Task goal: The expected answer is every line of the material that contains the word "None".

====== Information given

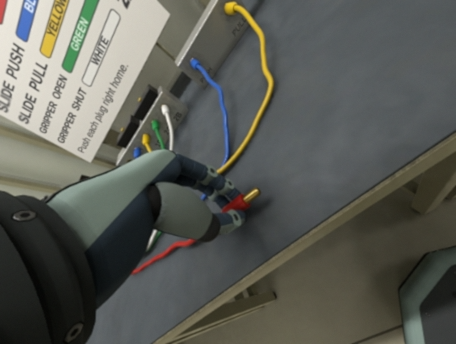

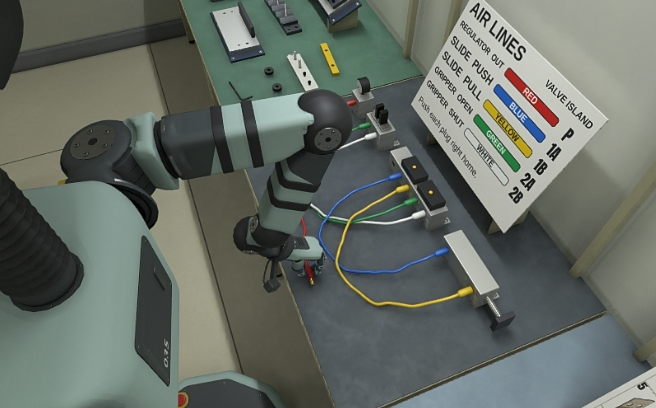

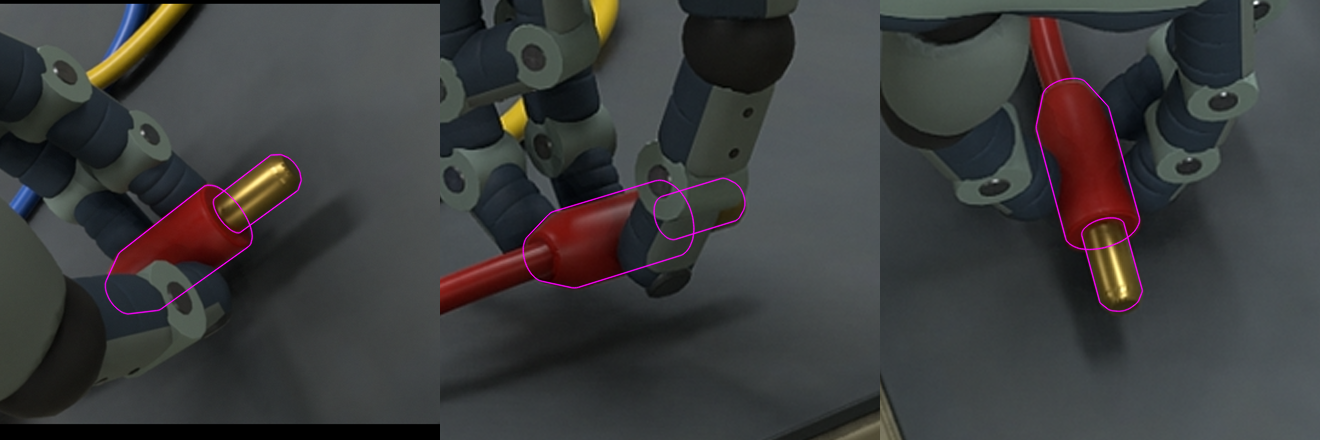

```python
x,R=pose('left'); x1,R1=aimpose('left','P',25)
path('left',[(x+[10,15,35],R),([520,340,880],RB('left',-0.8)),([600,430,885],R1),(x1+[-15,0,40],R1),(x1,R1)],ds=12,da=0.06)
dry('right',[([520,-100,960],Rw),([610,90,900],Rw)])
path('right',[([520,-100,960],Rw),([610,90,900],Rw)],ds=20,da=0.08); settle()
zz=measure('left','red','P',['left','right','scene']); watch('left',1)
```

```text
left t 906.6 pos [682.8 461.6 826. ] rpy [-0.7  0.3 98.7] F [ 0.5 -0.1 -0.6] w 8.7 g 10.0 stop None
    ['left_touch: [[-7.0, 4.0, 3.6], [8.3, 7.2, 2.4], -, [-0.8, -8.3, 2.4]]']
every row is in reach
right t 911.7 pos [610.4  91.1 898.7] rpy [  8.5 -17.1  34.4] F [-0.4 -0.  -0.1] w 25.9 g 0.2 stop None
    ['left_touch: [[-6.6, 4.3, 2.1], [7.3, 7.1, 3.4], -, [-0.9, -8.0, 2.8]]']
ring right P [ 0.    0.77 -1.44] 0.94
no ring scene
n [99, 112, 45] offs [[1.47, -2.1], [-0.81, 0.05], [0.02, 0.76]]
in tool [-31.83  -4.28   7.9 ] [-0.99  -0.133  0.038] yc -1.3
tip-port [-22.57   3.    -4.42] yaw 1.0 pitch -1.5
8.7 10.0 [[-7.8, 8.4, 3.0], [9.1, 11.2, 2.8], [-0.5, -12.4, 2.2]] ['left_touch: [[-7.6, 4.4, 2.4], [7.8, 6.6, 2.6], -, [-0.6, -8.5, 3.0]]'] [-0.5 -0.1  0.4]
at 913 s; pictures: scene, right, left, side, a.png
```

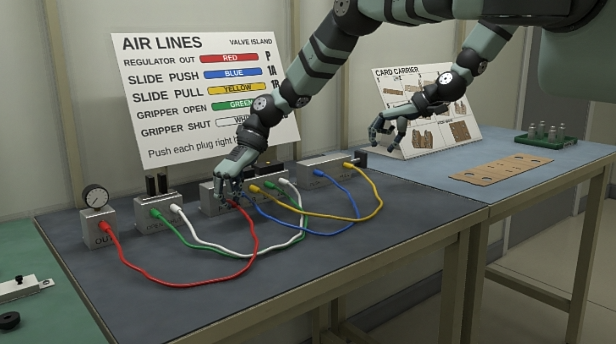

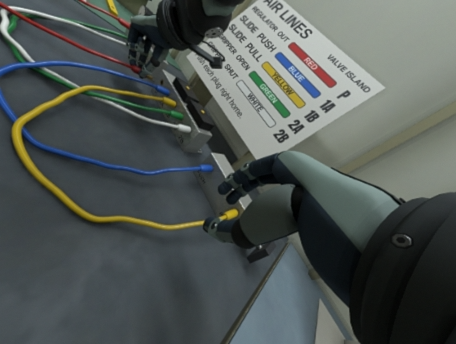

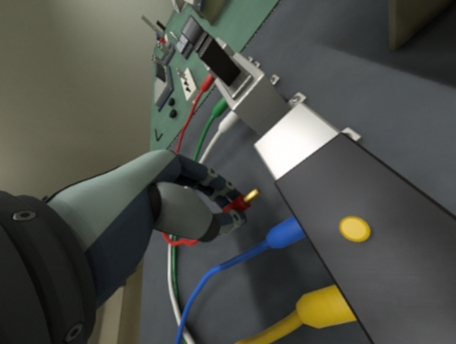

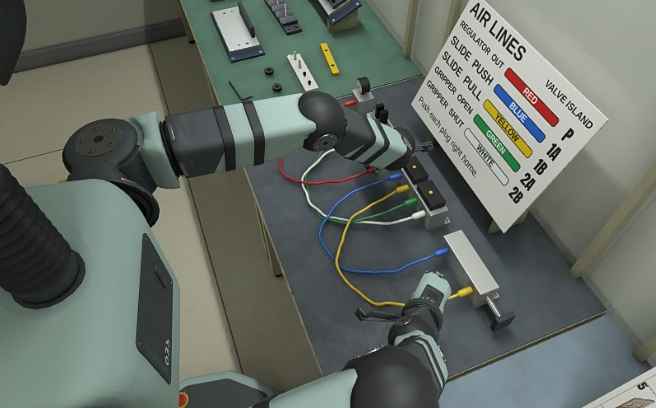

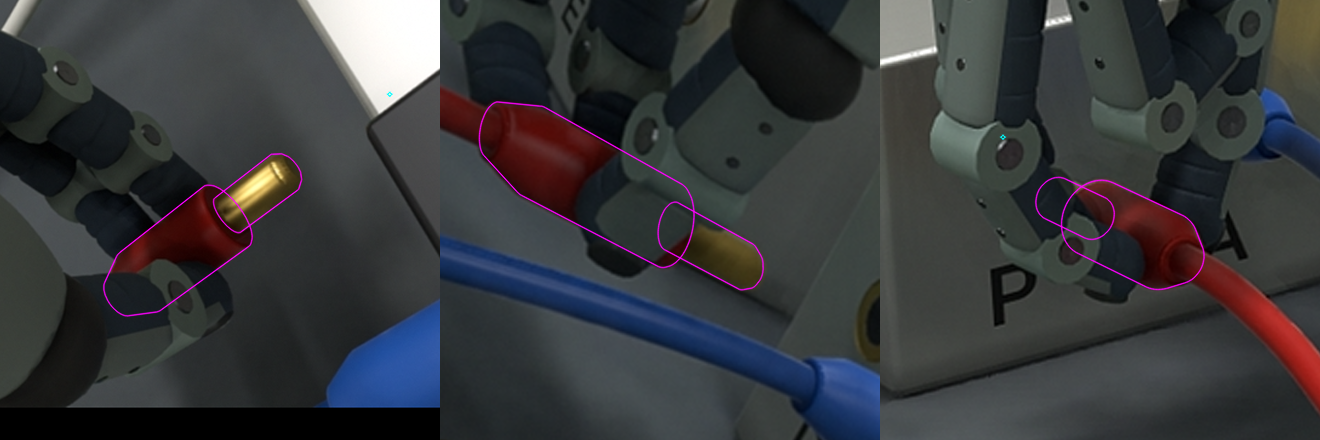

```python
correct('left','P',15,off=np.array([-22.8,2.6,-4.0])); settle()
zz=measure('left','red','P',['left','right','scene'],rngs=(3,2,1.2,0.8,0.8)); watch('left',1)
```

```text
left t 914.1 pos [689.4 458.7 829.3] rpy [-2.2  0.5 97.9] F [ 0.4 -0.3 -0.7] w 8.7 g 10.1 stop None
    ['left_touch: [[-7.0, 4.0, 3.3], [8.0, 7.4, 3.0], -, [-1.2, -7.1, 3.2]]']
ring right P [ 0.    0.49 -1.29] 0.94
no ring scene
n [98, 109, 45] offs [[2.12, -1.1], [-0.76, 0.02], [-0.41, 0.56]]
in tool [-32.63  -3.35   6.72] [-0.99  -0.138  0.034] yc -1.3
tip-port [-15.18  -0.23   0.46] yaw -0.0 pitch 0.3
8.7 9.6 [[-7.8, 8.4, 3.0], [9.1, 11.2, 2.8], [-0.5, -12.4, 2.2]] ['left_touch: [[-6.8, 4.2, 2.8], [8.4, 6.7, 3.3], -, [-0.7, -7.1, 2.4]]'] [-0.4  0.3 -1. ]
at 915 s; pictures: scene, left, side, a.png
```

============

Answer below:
left t 906.6 pos [682.8 461.6 826. ] rpy [-0.7  0.3 98.7] F [ 0.5 -0.1 -0.6] w 8.7 g 10.0 stop None
right t 911.7 pos [610.4  91.1 898.7] rpy [  8.5 -17.1  34.4] F [-0.4 -0.  -0.1] w 25.9 g 0.2 stop None
left t 914.1 pos [689.4 458.7 829.3] rpy [-2.2  0.5 97.9] F [ 0.4 -0.3 -0.7] w 8.7 g 10.1 stop None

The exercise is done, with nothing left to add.